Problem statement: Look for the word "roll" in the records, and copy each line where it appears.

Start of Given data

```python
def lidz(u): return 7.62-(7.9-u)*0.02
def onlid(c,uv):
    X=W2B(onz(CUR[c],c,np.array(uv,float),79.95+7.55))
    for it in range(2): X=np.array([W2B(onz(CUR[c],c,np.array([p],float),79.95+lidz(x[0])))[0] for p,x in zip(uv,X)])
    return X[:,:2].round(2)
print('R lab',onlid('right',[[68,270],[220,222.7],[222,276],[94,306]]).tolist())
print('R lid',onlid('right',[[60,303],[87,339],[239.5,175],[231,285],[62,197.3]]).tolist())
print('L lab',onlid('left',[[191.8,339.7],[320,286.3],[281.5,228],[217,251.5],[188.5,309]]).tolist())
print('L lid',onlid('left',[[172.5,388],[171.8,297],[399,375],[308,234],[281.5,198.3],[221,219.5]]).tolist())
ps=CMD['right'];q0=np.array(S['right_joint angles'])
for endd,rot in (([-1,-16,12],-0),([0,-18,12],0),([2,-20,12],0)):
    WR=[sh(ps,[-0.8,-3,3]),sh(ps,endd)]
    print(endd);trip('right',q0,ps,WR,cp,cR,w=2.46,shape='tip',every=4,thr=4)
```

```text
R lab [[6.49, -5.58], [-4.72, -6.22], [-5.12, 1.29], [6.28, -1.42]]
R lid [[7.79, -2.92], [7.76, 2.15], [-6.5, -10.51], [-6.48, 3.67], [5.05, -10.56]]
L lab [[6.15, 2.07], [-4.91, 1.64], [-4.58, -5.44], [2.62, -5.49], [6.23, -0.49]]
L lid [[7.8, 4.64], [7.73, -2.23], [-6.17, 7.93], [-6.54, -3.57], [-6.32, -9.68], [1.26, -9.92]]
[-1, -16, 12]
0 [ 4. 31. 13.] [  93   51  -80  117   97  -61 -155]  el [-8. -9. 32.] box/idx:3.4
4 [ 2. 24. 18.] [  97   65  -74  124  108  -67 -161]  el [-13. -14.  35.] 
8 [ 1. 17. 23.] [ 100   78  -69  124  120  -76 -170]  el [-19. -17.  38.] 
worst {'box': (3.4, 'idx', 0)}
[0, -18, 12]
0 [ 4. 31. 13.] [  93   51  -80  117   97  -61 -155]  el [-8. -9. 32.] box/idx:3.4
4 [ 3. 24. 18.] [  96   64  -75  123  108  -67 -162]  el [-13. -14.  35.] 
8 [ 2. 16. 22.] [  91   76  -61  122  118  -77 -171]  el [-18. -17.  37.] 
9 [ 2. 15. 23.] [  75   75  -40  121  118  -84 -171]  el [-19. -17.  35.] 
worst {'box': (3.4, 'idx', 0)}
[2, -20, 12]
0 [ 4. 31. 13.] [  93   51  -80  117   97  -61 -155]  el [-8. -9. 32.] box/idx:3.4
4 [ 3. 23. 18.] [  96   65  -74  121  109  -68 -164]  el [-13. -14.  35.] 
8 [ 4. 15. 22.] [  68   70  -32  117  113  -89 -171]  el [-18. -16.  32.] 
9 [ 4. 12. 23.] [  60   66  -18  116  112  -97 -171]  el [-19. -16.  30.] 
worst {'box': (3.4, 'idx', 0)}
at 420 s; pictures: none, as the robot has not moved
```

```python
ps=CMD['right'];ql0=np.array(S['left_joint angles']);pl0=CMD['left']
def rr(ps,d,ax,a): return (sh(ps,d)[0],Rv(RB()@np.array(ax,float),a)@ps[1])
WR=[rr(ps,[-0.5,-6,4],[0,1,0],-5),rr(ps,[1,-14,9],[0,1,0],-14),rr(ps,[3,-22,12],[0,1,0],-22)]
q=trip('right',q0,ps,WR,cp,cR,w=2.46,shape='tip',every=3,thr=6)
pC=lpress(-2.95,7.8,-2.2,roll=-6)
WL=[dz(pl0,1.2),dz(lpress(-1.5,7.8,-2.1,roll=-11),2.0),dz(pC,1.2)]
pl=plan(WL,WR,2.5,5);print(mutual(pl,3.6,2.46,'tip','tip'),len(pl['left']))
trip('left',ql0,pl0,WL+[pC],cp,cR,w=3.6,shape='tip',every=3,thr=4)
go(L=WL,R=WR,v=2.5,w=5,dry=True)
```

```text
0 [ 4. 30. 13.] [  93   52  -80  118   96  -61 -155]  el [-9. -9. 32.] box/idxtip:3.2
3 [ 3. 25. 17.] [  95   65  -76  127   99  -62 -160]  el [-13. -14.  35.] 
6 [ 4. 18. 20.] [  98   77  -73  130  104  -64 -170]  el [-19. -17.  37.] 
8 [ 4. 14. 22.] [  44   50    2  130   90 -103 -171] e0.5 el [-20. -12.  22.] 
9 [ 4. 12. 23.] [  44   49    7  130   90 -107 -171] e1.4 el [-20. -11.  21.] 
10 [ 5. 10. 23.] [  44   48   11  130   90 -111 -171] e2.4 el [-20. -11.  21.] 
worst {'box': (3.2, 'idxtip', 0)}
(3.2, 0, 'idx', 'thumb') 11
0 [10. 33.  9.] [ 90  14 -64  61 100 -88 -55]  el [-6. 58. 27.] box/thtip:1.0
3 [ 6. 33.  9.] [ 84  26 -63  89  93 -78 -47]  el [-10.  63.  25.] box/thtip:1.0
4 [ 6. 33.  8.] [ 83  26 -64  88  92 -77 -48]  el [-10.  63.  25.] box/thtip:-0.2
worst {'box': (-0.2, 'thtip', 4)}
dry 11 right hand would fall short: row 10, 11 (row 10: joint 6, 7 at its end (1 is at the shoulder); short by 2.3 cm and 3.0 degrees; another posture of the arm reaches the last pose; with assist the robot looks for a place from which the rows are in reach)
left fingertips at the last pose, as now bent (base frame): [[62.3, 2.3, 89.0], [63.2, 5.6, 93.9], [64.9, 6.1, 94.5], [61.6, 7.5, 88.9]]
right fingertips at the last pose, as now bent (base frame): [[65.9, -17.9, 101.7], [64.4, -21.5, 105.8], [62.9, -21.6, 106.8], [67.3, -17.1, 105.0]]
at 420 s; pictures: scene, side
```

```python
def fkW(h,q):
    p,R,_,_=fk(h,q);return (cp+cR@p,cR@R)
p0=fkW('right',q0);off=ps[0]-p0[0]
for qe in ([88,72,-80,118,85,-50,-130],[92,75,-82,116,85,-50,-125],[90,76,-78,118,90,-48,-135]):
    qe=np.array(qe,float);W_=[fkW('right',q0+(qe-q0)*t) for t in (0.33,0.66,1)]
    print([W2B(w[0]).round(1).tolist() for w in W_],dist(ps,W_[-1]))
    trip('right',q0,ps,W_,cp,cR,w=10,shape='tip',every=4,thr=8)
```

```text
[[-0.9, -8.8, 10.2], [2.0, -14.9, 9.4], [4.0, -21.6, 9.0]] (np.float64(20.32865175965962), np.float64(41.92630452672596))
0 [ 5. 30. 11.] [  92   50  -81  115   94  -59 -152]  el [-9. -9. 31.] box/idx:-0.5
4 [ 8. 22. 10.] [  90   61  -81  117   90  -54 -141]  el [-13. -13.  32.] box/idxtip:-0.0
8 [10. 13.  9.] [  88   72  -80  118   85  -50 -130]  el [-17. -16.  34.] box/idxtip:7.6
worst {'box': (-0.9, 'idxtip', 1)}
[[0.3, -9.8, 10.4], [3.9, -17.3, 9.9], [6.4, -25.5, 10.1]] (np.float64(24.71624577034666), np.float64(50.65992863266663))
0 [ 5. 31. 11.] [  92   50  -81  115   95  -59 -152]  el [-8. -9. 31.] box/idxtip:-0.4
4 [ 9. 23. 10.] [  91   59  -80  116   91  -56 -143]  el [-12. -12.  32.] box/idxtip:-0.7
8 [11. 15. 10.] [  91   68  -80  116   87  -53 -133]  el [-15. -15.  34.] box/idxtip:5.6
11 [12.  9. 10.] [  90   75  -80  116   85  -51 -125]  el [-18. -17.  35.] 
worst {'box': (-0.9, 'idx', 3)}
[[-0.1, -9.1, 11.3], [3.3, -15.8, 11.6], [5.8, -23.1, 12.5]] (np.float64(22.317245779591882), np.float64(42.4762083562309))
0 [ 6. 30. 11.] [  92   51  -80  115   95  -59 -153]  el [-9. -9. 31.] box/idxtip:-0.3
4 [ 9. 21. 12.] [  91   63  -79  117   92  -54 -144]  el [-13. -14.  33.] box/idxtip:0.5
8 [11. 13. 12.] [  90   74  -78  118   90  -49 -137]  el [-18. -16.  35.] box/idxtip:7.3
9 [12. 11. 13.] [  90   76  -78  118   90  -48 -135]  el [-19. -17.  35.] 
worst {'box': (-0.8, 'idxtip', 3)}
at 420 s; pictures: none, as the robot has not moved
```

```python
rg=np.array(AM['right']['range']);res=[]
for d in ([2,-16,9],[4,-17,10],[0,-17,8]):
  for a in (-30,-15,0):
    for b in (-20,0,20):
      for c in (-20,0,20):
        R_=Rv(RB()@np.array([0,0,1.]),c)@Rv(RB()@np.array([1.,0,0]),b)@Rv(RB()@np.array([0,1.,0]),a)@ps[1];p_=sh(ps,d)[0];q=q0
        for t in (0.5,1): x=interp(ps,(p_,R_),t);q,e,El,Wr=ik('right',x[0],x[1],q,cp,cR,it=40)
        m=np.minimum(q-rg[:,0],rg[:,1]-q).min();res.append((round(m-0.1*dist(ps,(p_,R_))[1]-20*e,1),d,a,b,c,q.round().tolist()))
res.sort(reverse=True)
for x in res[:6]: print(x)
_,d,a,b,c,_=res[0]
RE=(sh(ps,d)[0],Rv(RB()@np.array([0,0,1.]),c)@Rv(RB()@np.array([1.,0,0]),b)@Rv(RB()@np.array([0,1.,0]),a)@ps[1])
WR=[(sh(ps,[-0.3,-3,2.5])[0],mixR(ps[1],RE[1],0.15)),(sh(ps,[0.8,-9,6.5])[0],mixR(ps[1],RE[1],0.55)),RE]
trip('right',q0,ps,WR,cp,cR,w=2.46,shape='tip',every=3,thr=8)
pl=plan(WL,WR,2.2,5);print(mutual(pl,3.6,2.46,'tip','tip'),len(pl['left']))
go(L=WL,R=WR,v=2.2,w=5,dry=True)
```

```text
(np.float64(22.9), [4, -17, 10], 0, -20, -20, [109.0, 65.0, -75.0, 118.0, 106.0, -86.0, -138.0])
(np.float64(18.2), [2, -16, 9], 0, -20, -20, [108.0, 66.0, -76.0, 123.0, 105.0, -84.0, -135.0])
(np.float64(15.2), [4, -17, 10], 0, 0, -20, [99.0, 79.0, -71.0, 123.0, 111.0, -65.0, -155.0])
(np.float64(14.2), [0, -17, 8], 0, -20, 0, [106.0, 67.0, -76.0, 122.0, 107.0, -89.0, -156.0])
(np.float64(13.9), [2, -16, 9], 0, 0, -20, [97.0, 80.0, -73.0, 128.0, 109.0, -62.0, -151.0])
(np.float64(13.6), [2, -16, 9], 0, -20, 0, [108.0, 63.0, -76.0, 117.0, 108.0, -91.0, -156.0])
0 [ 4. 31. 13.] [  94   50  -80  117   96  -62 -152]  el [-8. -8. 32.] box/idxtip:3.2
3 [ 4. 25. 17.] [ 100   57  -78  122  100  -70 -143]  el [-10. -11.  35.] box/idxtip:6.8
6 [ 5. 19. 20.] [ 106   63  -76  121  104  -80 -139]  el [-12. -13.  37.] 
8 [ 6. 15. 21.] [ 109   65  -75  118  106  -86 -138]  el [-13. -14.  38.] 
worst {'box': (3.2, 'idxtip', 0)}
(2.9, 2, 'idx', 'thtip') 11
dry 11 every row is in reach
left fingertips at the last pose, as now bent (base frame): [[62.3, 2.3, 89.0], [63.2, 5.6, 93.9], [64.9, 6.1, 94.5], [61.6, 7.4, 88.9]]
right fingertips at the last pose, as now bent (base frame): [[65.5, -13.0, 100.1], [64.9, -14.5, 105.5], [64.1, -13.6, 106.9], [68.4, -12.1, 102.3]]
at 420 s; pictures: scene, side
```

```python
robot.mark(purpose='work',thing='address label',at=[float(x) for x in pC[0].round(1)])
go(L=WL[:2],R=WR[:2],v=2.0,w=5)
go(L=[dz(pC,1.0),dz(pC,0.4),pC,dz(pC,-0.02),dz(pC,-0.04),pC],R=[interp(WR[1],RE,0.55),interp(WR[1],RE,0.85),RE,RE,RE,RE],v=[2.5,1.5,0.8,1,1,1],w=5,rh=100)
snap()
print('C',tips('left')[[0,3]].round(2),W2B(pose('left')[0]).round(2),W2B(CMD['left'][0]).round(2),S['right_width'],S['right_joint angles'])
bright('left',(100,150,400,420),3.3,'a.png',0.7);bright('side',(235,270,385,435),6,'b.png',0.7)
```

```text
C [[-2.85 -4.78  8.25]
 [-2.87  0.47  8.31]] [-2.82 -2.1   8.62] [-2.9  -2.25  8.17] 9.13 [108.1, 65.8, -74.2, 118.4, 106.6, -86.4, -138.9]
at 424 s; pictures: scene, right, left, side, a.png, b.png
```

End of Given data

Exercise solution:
pC=lpress(-2.95,7.8,-2.2,roll=-6)
WL=[dz(pl0,1.2),dz(lpress(-1.5,7.8,-2.1,roll=-11),2.0),dz(pC,1.2)]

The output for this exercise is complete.